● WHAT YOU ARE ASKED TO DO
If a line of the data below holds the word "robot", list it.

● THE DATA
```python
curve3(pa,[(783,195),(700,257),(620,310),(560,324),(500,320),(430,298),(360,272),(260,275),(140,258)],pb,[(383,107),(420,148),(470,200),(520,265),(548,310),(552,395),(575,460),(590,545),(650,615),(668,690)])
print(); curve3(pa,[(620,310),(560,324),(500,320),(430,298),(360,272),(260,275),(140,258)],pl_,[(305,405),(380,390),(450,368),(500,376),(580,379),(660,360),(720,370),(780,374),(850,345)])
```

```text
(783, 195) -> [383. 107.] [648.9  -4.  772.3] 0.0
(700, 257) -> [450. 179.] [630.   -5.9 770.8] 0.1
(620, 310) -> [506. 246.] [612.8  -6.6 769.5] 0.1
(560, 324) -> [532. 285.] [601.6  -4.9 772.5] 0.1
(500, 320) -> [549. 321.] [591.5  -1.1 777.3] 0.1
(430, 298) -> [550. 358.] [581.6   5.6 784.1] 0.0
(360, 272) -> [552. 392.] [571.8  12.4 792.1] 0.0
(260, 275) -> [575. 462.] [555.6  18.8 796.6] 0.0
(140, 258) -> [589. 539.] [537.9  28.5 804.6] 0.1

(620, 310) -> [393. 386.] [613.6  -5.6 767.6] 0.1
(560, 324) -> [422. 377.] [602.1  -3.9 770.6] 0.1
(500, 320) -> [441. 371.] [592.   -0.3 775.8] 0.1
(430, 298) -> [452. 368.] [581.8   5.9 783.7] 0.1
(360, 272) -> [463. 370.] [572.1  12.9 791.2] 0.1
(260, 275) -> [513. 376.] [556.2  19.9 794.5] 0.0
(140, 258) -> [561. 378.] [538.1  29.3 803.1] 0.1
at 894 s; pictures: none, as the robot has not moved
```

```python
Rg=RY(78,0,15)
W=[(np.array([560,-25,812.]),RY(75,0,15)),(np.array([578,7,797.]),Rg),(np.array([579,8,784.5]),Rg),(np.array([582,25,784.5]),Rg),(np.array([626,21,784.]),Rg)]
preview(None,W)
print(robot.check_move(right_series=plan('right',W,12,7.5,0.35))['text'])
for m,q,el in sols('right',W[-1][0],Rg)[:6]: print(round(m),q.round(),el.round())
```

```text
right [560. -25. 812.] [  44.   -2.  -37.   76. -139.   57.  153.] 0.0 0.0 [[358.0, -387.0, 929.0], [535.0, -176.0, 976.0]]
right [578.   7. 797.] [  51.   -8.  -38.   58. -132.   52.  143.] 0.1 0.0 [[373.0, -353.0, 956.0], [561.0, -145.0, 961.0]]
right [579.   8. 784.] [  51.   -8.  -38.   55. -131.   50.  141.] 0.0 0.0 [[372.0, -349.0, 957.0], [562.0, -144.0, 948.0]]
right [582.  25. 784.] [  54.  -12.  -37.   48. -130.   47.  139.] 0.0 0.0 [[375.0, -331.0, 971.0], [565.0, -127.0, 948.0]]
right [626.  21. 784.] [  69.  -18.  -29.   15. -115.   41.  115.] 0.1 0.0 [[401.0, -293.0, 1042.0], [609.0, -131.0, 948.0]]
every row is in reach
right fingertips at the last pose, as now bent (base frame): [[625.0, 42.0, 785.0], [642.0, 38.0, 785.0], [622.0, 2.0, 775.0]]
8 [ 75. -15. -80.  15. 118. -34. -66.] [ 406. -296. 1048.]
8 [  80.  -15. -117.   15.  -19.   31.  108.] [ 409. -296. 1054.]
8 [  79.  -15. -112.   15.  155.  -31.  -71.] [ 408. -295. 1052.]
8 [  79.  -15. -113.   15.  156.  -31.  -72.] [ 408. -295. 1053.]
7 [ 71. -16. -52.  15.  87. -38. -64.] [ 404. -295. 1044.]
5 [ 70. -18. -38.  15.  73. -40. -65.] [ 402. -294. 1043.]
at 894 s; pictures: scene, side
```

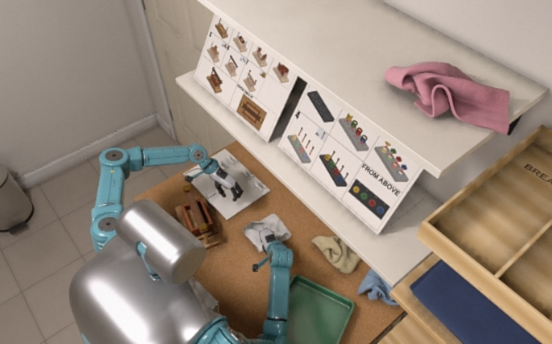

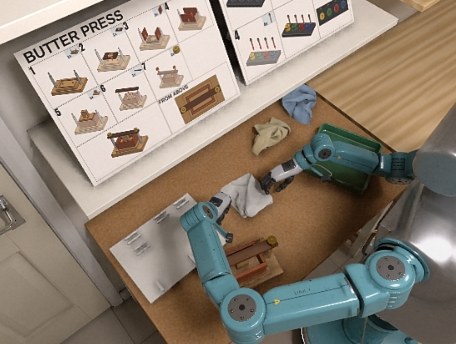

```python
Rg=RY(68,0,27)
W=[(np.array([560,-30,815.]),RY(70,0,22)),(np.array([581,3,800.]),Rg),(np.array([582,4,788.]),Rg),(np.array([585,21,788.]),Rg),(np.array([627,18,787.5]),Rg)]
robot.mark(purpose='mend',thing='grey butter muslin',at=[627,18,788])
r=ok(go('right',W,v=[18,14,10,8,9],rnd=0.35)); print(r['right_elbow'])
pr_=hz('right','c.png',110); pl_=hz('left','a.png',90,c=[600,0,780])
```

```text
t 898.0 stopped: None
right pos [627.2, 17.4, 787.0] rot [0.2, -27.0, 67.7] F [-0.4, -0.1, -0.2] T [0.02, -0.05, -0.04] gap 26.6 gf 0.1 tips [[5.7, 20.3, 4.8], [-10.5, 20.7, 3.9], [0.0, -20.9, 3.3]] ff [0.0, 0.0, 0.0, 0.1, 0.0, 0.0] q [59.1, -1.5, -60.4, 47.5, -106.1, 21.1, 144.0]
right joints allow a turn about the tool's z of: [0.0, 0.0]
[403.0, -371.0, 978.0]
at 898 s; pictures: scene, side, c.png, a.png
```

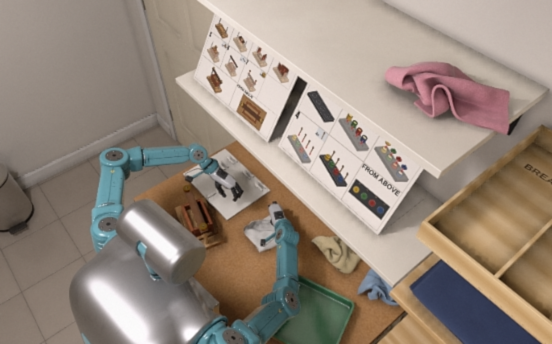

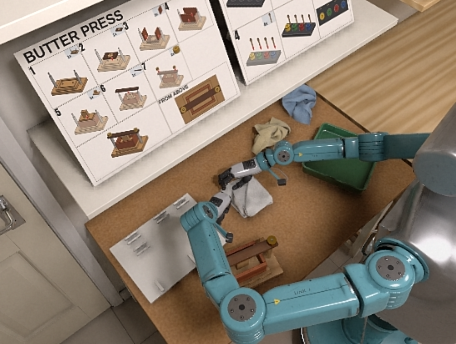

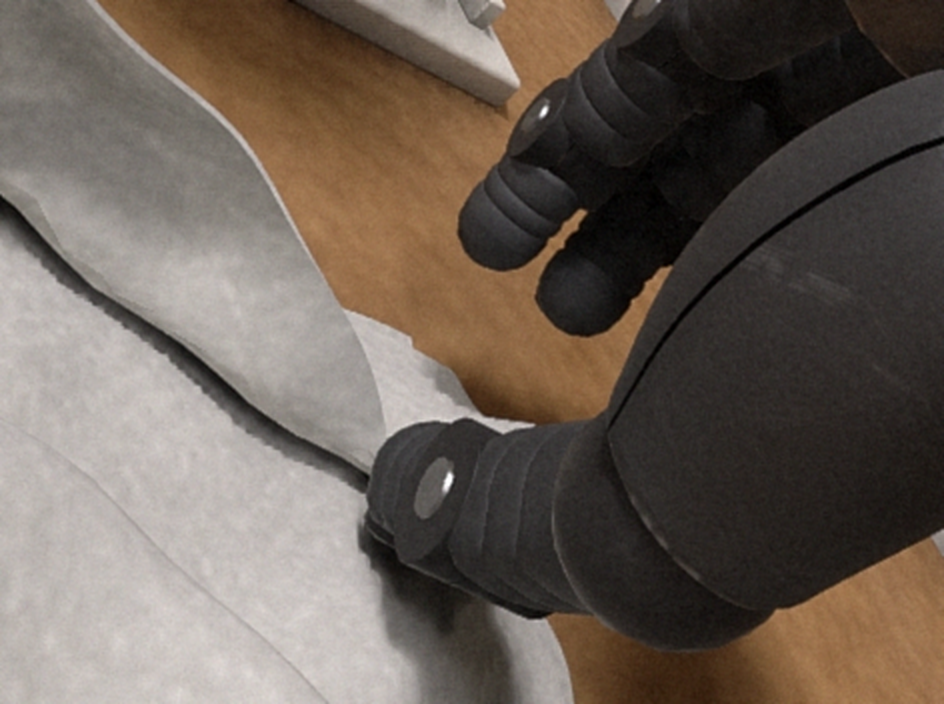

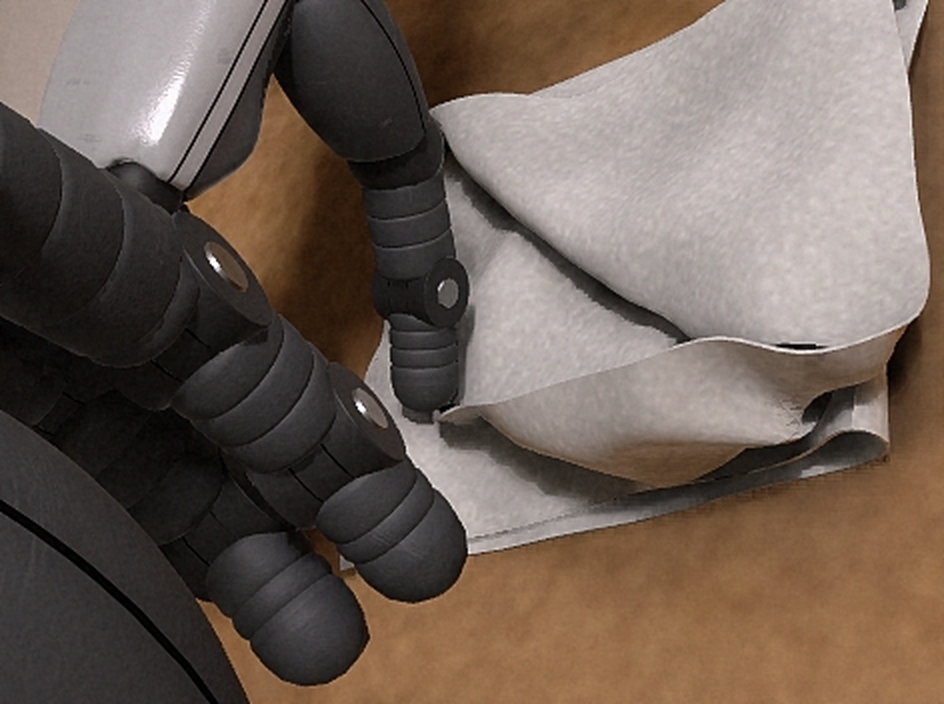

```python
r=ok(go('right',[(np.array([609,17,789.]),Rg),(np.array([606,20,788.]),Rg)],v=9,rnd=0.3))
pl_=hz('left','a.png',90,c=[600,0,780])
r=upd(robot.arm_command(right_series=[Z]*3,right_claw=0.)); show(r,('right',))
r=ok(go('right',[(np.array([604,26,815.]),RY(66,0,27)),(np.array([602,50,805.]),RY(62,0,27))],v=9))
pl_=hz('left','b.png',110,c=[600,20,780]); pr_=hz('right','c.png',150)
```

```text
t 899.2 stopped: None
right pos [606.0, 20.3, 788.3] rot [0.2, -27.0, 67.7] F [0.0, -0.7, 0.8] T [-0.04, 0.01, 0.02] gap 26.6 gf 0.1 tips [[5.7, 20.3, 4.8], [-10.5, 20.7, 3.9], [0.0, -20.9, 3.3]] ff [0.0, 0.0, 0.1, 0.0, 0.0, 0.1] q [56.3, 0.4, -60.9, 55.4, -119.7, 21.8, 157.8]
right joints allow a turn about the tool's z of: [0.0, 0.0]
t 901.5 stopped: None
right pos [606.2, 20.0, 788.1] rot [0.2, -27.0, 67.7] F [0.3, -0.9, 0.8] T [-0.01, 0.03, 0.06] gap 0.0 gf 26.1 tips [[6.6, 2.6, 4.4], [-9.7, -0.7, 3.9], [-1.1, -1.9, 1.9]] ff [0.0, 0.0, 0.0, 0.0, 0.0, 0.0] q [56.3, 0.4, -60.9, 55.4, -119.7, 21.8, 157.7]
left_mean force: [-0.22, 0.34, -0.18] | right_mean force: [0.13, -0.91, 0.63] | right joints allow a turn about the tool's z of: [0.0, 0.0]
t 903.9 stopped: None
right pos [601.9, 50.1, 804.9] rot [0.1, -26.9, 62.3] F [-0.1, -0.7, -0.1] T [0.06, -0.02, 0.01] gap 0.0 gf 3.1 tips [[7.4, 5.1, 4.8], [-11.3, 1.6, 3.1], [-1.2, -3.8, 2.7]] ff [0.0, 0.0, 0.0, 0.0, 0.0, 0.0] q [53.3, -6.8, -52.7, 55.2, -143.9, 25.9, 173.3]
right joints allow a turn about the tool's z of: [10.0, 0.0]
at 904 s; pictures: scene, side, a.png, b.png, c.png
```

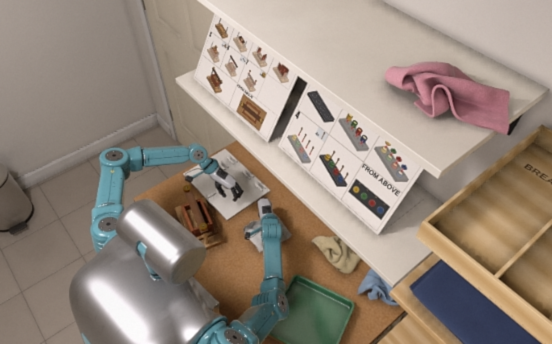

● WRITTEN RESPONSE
at 894 s; pictures: none, as the robot has not moved
print(robot.check_move(right_series=plan('right',W,12,7.5,0.35))['text'])
robot.mark(purpose='mend',thing='grey butter muslin',at=[627,18,788])
r=upd(robot.arm_command(right_series=[Z]*3,right_claw=0.)); show(r,('right',))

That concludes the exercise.